El otro elemento de contexto con mucho peso es la familia del chico. Son judíos que han hecho todo lo posible por integrarse en el sueño americano y que en una escena se pasean en coche por un barrio rico contemplado y anhelando las casas en las que les gustaría vivir. En esa familia liberal a la que horripila el triunfo de Reagan y que ha sufrido en sus carnes el racismo, este asoma en forma de rechazo al amigo negro del hijo en la escuela pública (un personaje que tiene un papel muy relevante en la trama).

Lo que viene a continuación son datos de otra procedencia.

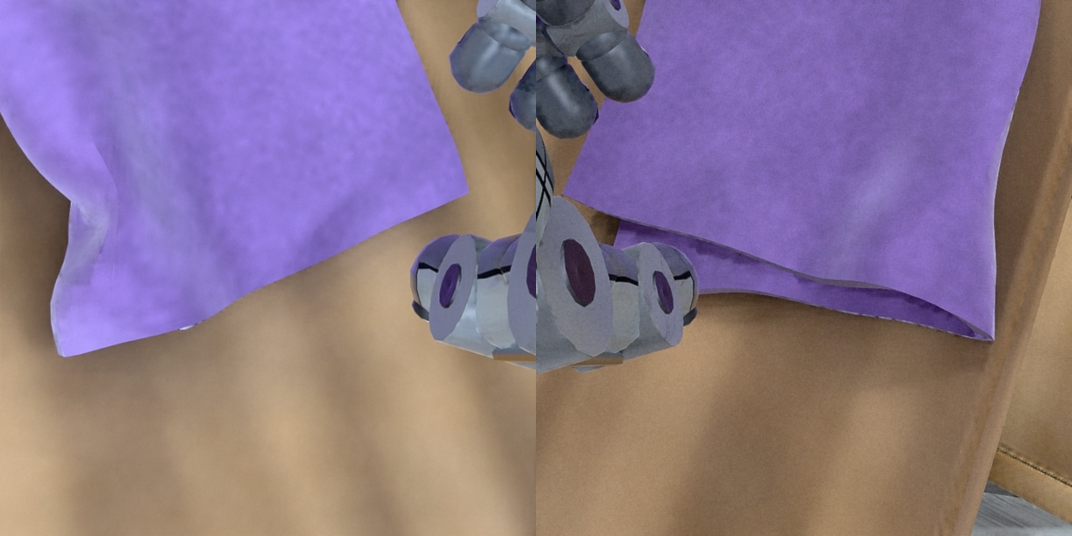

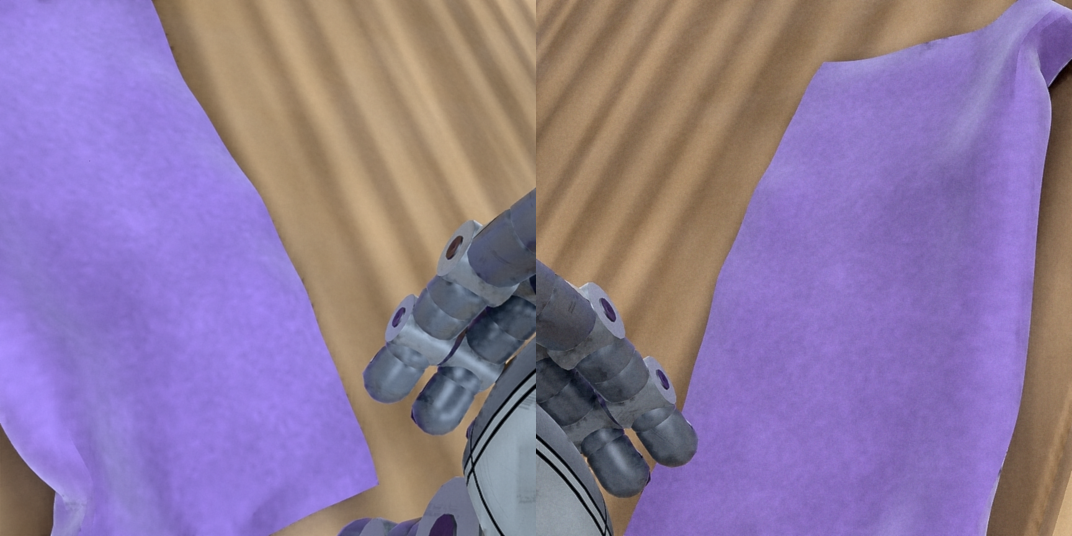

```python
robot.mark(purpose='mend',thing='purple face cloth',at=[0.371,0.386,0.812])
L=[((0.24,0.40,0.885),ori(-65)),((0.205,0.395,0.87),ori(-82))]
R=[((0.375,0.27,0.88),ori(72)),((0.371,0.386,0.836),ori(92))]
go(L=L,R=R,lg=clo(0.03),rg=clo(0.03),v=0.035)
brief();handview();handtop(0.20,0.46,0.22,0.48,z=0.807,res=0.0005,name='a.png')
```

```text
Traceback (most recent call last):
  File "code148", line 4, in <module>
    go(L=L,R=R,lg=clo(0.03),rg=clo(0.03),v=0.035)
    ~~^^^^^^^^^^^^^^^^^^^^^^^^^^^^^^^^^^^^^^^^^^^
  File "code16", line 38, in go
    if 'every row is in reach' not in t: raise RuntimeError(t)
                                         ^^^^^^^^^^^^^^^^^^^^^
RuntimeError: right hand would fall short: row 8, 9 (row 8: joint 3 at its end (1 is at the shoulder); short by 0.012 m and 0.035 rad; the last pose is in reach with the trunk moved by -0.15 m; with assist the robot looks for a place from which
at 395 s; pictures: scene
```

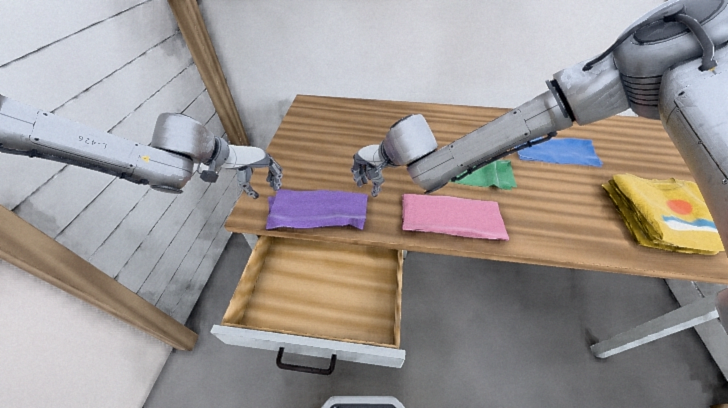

Este rechazo que tiene también un componente clasista, que conecta con la historia del padre del protagonista (Jeremy Strong, brillante en el papel), al que la familia de la madre (Anne Hathaway) siempre ha mirado por encima del hombro por su profesión de fontanero. Todos salvo el abuelo (un sobresaliente Anthony Hopkins), que se convierte en el referente moral y guía del chico. Su muerte será el primer aviso de que la vida adulta está llamando a la puerta. El definitivo abandono de la inocencia infantil se producirá en forma de una traición, una cobardía, que cierra la película y supone la asunción dolorosa de que el mundo no es perfecto y uno acaba renunciando a sus ideales más nobles. 

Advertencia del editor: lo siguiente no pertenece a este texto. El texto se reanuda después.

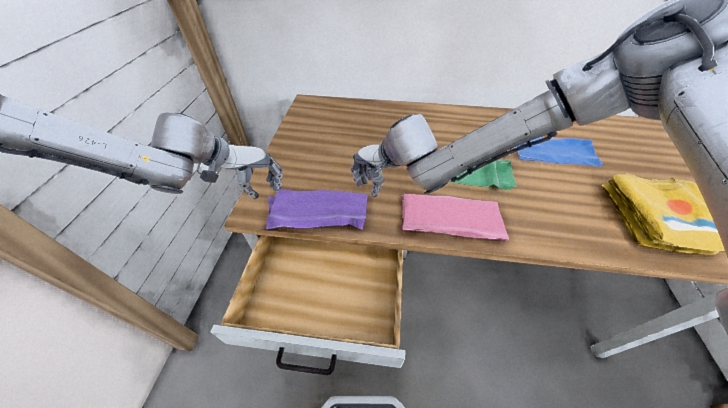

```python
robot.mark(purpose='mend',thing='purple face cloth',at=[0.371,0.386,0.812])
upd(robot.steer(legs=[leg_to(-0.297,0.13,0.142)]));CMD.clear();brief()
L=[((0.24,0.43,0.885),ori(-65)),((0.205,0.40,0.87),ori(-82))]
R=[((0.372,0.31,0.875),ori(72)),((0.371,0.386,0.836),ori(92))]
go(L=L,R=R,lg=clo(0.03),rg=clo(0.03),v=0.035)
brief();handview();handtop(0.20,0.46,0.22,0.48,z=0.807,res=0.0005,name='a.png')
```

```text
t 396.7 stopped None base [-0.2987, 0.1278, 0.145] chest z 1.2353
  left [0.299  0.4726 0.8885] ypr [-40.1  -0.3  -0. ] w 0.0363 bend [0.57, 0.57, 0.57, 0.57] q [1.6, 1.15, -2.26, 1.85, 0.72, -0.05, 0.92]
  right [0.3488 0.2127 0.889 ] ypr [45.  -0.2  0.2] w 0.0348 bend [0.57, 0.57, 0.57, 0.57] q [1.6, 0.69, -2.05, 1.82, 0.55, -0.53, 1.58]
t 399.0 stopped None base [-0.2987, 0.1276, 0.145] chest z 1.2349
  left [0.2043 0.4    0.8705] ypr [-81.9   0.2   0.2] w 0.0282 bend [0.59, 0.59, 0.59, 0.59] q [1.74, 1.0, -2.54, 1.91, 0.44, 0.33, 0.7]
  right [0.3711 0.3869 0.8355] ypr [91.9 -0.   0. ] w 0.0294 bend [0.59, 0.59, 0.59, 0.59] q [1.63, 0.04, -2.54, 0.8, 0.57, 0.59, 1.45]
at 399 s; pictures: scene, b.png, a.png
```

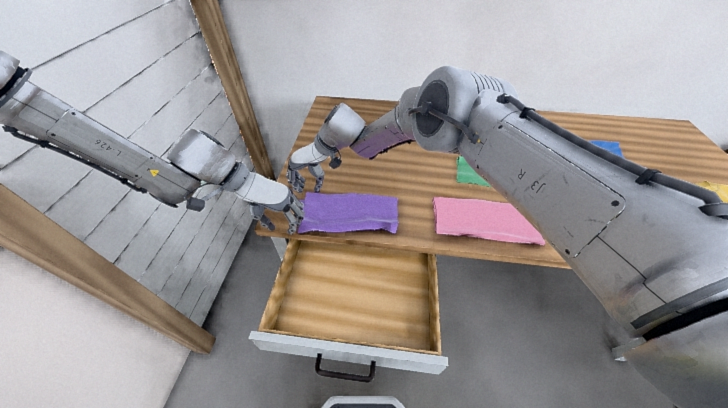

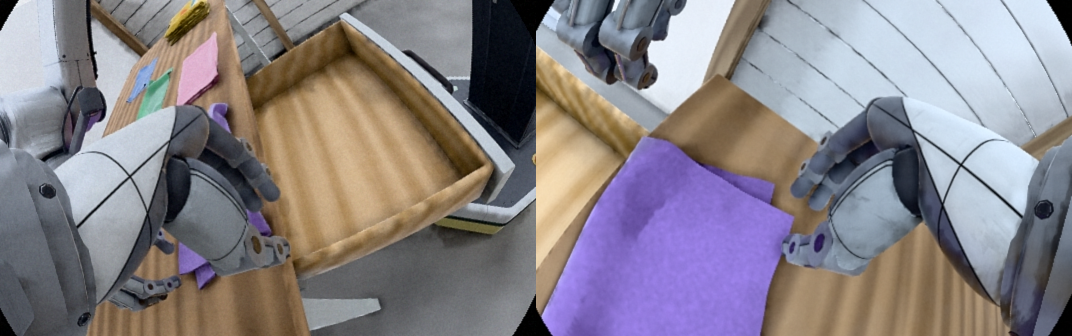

James Gray acierta al huir de toda tentativa de facilona sobrecarga nostálgica en la ambientación de época, que se apunta de forma solvente con unas pocas referencias musicales y cinematográficas. El resultado es una pequeña gran película que, sin ponerse nunca grandilocuente, retrata una época de cambios, construye un sugestivo microcosmos familiar y cuenta una potente historia de iniciación con evidentes tintes autobiográficos.